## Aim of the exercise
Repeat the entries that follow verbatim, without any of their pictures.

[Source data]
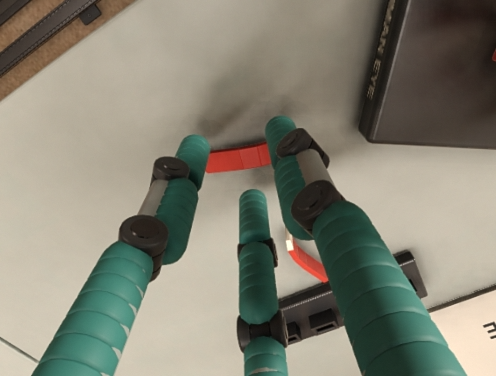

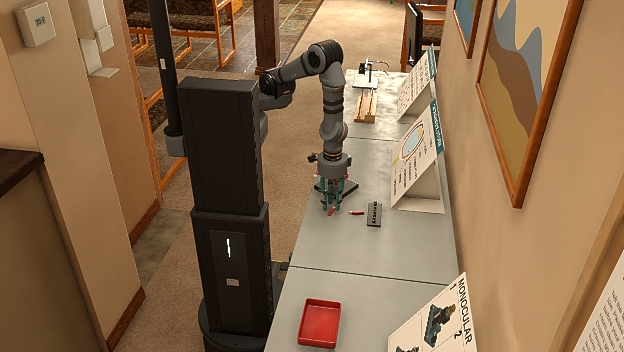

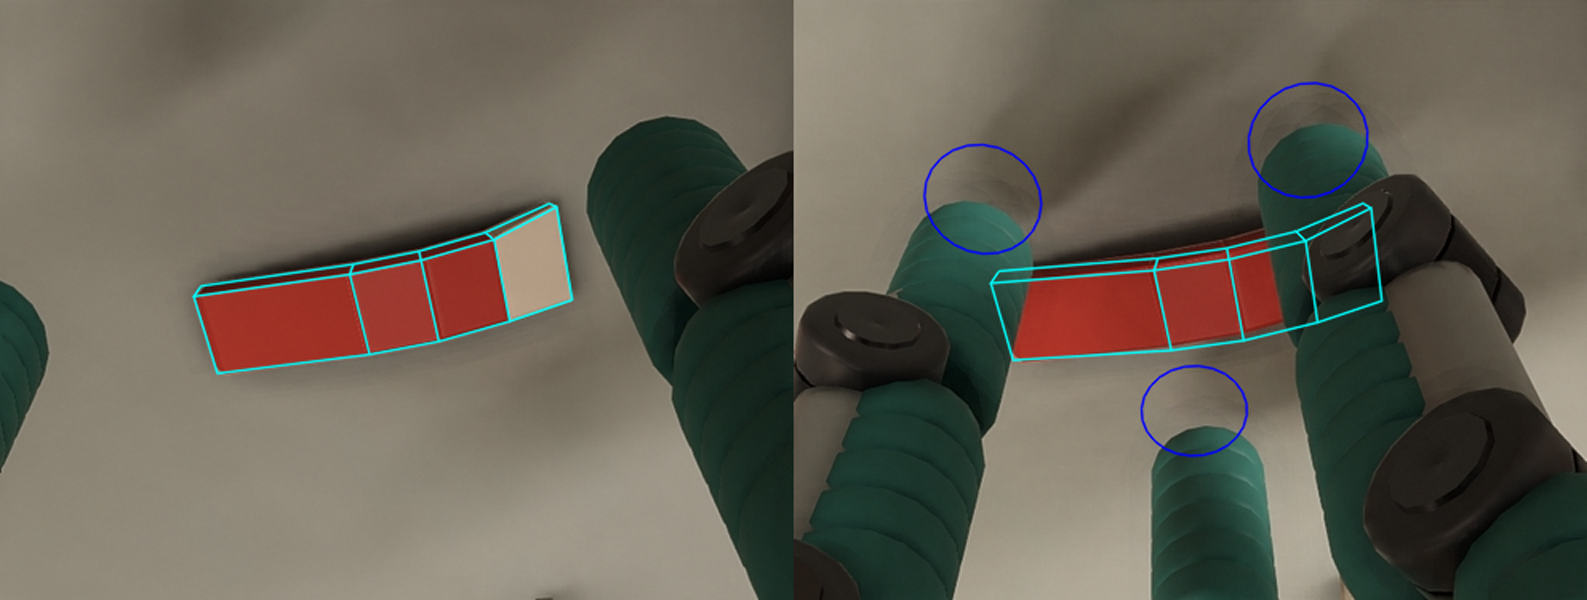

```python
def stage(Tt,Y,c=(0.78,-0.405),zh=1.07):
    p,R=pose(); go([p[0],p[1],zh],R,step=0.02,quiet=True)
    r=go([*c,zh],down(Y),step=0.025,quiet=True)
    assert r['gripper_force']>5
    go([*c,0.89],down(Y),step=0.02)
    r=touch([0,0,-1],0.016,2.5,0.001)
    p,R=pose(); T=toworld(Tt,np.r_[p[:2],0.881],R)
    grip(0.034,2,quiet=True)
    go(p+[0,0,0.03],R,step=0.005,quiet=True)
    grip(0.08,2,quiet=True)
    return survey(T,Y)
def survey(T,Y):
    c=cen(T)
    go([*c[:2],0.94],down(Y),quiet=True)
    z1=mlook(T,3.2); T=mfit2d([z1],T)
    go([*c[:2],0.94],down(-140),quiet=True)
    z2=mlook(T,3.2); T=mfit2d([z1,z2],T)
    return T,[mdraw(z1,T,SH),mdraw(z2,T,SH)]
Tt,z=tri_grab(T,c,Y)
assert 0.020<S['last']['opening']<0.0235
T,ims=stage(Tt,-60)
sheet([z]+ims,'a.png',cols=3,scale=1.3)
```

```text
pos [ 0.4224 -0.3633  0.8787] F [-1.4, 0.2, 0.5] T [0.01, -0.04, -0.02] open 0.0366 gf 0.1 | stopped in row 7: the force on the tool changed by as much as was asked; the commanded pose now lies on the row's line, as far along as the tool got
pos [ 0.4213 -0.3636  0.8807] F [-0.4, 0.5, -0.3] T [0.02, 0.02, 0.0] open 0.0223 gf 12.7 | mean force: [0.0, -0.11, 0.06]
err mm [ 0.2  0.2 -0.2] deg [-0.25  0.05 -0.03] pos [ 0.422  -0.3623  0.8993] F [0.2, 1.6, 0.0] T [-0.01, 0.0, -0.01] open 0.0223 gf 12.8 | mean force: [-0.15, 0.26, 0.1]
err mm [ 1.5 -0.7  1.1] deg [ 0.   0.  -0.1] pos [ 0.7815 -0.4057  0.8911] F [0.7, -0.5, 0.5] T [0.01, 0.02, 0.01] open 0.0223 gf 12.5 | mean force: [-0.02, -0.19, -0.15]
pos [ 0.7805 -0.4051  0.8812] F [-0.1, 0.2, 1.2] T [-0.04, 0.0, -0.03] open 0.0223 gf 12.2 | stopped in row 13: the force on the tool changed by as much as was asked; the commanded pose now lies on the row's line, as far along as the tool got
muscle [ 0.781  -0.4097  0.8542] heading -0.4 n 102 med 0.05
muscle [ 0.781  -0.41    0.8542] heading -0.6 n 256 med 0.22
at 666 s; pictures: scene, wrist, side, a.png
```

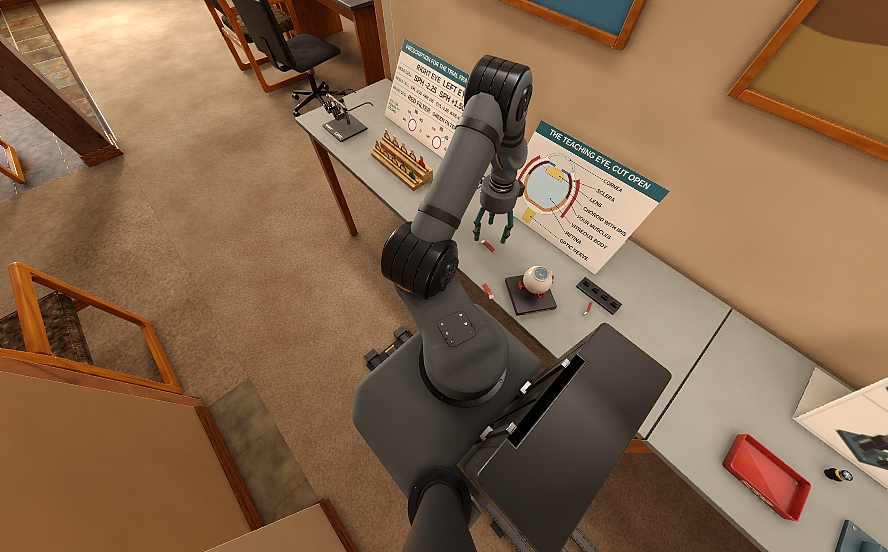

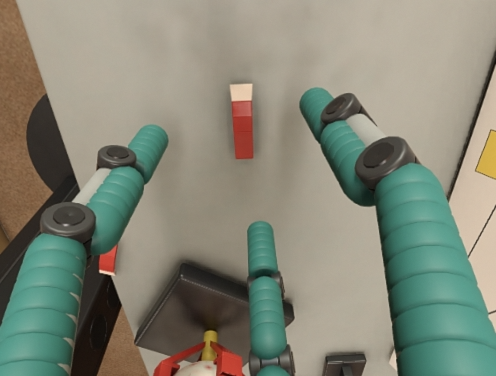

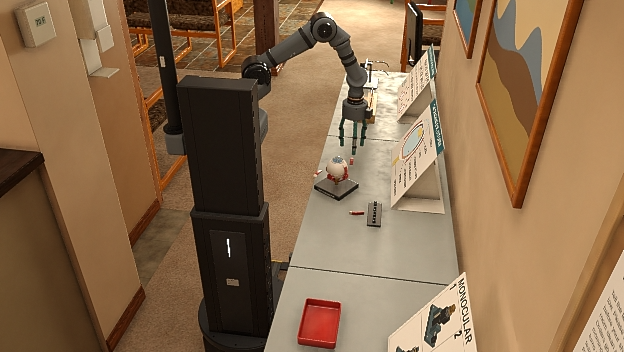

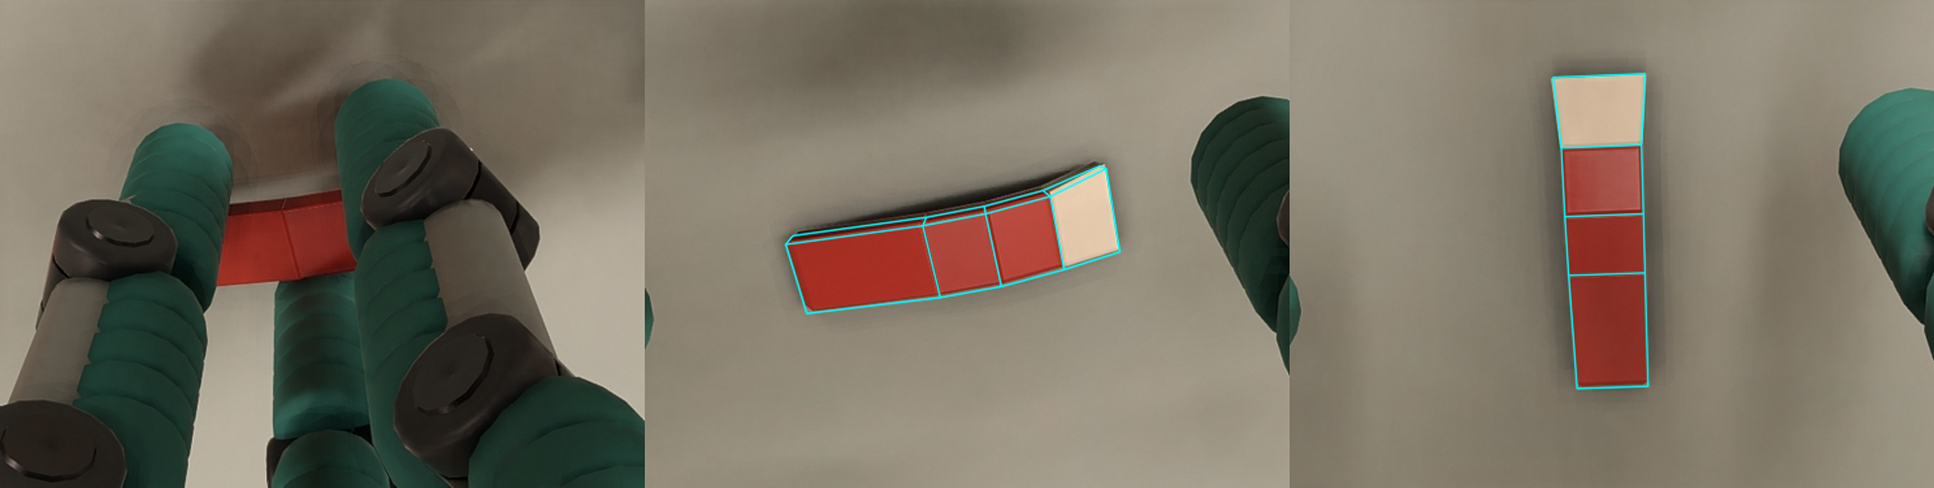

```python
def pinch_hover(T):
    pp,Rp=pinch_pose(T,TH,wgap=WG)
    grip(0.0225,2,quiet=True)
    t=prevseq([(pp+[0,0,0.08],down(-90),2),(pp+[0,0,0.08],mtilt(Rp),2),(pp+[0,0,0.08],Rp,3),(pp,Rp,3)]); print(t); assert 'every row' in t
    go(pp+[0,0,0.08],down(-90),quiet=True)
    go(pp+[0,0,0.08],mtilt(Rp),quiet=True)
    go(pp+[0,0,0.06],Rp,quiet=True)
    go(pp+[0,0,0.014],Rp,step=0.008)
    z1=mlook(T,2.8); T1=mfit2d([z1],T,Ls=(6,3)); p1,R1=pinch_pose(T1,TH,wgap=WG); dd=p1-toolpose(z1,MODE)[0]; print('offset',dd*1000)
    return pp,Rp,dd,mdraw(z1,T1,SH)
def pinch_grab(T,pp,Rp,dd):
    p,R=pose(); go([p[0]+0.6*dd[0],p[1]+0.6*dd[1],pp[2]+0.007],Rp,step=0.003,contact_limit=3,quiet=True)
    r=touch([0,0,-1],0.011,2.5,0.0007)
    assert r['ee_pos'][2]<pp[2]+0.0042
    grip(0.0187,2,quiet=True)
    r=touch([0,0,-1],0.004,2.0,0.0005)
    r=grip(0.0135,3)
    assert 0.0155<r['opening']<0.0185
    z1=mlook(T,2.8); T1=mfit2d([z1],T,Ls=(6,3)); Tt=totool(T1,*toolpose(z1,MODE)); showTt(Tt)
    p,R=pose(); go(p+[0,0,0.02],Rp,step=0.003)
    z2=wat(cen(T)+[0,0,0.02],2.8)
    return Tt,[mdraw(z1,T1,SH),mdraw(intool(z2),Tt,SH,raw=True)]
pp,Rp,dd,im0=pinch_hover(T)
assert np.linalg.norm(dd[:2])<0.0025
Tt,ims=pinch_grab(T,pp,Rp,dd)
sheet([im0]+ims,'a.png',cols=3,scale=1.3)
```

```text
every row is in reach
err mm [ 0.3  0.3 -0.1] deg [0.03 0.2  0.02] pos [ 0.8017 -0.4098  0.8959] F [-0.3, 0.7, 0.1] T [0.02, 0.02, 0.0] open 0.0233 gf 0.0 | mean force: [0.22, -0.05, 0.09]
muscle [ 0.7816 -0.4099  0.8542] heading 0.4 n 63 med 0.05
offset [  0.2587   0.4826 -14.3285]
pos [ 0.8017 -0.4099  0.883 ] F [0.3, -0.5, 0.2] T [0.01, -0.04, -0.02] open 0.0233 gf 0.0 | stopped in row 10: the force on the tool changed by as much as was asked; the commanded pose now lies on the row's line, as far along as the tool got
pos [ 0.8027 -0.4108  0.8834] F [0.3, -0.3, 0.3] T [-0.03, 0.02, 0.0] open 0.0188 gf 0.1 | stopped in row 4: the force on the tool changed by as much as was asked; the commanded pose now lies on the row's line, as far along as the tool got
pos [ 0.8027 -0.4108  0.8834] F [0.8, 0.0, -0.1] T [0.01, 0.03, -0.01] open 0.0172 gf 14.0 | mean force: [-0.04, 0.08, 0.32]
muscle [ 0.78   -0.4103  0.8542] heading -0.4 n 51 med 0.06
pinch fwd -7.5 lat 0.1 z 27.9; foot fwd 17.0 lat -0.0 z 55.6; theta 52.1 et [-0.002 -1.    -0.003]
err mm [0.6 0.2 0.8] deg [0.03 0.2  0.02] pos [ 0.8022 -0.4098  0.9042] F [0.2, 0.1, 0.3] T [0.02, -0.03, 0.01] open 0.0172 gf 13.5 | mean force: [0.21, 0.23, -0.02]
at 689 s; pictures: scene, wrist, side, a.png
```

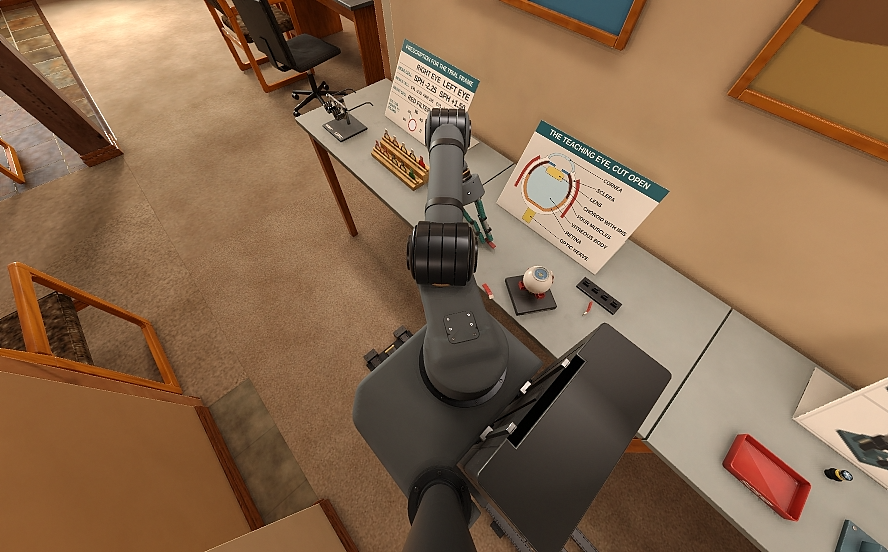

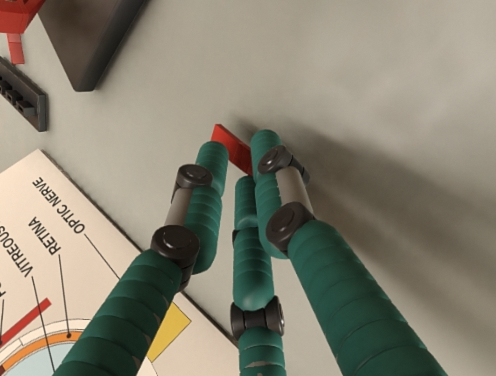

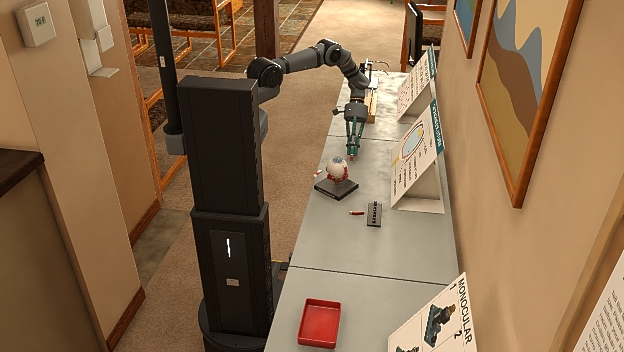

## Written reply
```python
def stage(Tt,Y,c=(0.78,-0.405),zh=1.07):
    p,R=pose(); go([p[0],p[1],zh],R,step=0.02,quiet=True)
    r=go([*c,zh],down(Y),step=0.025,quiet=True)
    assert r['gripper_force']>5
    go([*c,0.89],down(Y),step=0.02)
    r=touch([0,0,-1],0.016,2.5,0.001)
    p,R=pose(); T=toworld(Tt,np.r_[p[:2],0.881],R)
    grip(0.034,2,quiet=True)
    go(p+[0,0,0.03],R,step=0.005,quiet=True)
    grip(0.08,2,quiet=True)
    return survey(T,Y)
def survey(T,Y):
    c=cen(T)
    go([*c[:2],0.94],down(Y),quiet=True)
    z1=mlook(T,3.2); T=mfit2d([z1],T)
    go([*c[:2],0.94],down(-140),quiet=True)
    z2=mlook(T,3.2); T=mfit2d([z1,z2],T)
    return T,[mdraw(z1,T,SH),mdraw(z2,T,SH)]
Tt,z=tri_grab(T,c,Y)
assert 0.020<S['last']['opening']<0.0235
T,ims=stage(Tt,-60)
sheet([z]+ims,'a.png',cols=3,scale=1.3)
```

```text
pos [ 0.4224 -0.3633  0.8787] F [-1.4, 0.2, 0.5] T [0.01, -0.04, -0.02] open 0.0366 gf 0.1 | stopped in row 7: the force on the tool changed by as much as was asked; the commanded pose now lies on the row's line, as far along as the tool got
pos [ 0.4213 -0.3636  0.8807] F [-0.4, 0.5, -0.3] T [0.02, 0.02, 0.0] open 0.0223 gf 12.7 | mean force: [0.0, -0.11, 0.06]
err mm [ 0.2  0.2 -0.2] deg [-0.25  0.05 -0.03] pos [ 0.422  -0.3623  0.8993] F [0.2, 1.6, 0.0] T [-0.01, 0.0, -0.01] open 0.0223 gf 12.8 | mean force: [-0.15, 0.26, 0.1]
err mm [ 1.5 -0.7  1.1] deg [ 0.   0.  -0.1] pos [ 0.7815 -0.4057  0.8911] F [0.7, -0.5, 0.5] T [0.01, 0.02, 0.01] open 0.0223 gf 12.5 | mean force: [-0.02, -0.19, -0.15]
pos [ 0.7805 -0.4051  0.8812] F [-0.1, 0.2, 1.2] T [-0.04, 0.0, -0.03] open 0.0223 gf 12.2 | stopped in row 13: the force on the tool changed by as much as was asked; the commanded pose now lies on the row's line, as far along as the tool got
muscle [ 0.781  -0.4097  0.8542] heading -0.4 n 102 med 0.05
muscle [ 0.781  -0.41    0.8542] heading -0.6 n 256 med 0.22
at 666 s; pictures: scene, wrist, side, a.png
```





```python
def pinch_hover(T):
    pp,Rp=pinch_pose(T,TH,wgap=WG)
    grip(0.0225,2,quiet=True)
    t=prevseq([(pp+[0,0,0.08],down(-90),2),(pp+[0,0,0.08],mtilt(Rp),2),(pp+[0,0,0.08],Rp,3),(pp,Rp,3)]); print(t); assert 'every row' in t
    go(pp+[0,0,0.08],down(-90),quiet=True)
    go(pp+[0,0,0.08],mtilt(Rp),quiet=True)
    go(pp+[0,0,0.06],Rp,quiet=True)
    go(pp+[0,0,0.014],Rp,step=0.008)
    z1=mlook(T,2.8); T1=mfit2d([z1],T,Ls=(6,3)); p1,R1=pinch_pose(T1,TH,wgap=WG); dd=p1-toolpose(z1,MODE)[0]; print('offset',dd*1000)
    return pp,Rp,dd,mdraw(z1,T1,SH)
def pinch_grab(T,pp,Rp,dd):
    p,R=pose(); go([p[0]+0.6*dd[0],p[1]+0.6*dd[1],pp[2]+0.007],Rp,step=0.003,contact_limit=3,quiet=True)
    r=touch([0,0,-1],0.011,2.5,0.0007)
    assert r['ee_pos'][2]<pp[2]+0.0042
    grip(0.0187,2,quiet=True)
    r=touch([0,0,-1],0.004,2.0,0.0005)
    r=grip(0.0135,3)
    assert 0.0155<r['opening']<0.0185
    z1=mlook(T,2.8); T1=mfit2d([z1],T,Ls=(6,3)); Tt=totool(T1,*toolpose(z1,MODE)); showTt(Tt)
    p,R=pose(); go(p+[0,0,0.02],Rp,step=0.003)
    z2=wat(cen(T)+[0,0,0.02],2.8)
    return Tt,[mdraw(z1,T1,SH),mdraw(intool(z2),Tt,SH,raw=True)]
pp,Rp,dd,im0=pinch_hover(T)
assert np.linalg.norm(dd[:2])<0.0025
Tt,ims=pinch_grab(T,pp,Rp,dd)
sheet([im0]+ims,'a.png',cols=3,scale=1.3)
```

```text
every row is in reach
err mm [ 0.3  0.3 -0.1] deg [0.03 0.2  0.02] pos [ 0.8017 -0.4098  0.8959] F [-0.3, 0.7, 0.1] T [0.02, 0.02, 0.0] open 0.0233 gf 0.0 | mean force: [0.22, -0.05, 0.09]
muscle [ 0.7816 -0.4099  0.8542] heading 0.4 n 63 med 0.05
offset [  0.2587   0.4826 -14.3285]
pos [ 0.8017 -0.4099  0.883 ] F [0.3, -0.5, 0.2] T [0.01, -0.04, -0.02] open 0.0233 gf 0.0 | stopped in row 10: the force on the tool changed by as much as was asked; the commanded pose now lies on the row's line, as far along as the tool got
pos [ 0.8027 -0.4108  0.8834] F [0.3, -0.3, 0.3] T [-0.03, 0.02, 0.0] open 0.0188 gf 0.1 | stopped in row 4: the force on the tool changed by as much as was asked; the commanded pose now lies on the row's line, as far along as the tool got
pos [ 0.8027 -0.4108  0.8834] F [0.8, 0.0, -0.1] T [0.01, 0.03, -0.01] open 0.0172 gf 14.0 | mean force: [-0.04, 0.08, 0.32]
muscle [ 0.78   -0.4103  0.8542] heading -0.4 n 51 med 0.06
pinch fwd -7.5 lat 0.1 z 27.9; foot fwd 17.0 lat -0.0 z 55.6; theta 52.1 et [-0.002 -1.    -0.003]
err mm [0.6 0.2 0.8] deg [0.03 0.2  0.02] pos [ 0.8022 -0.4098  0.9042] F [0.2, 0.1, 0.3] T [0.02, -0.03, 0.01] open 0.0172 gf 13.5 | mean force: [0.21, 0.23, -0.02]
at 689 s; pictures: scene, wrist, side, a.png
```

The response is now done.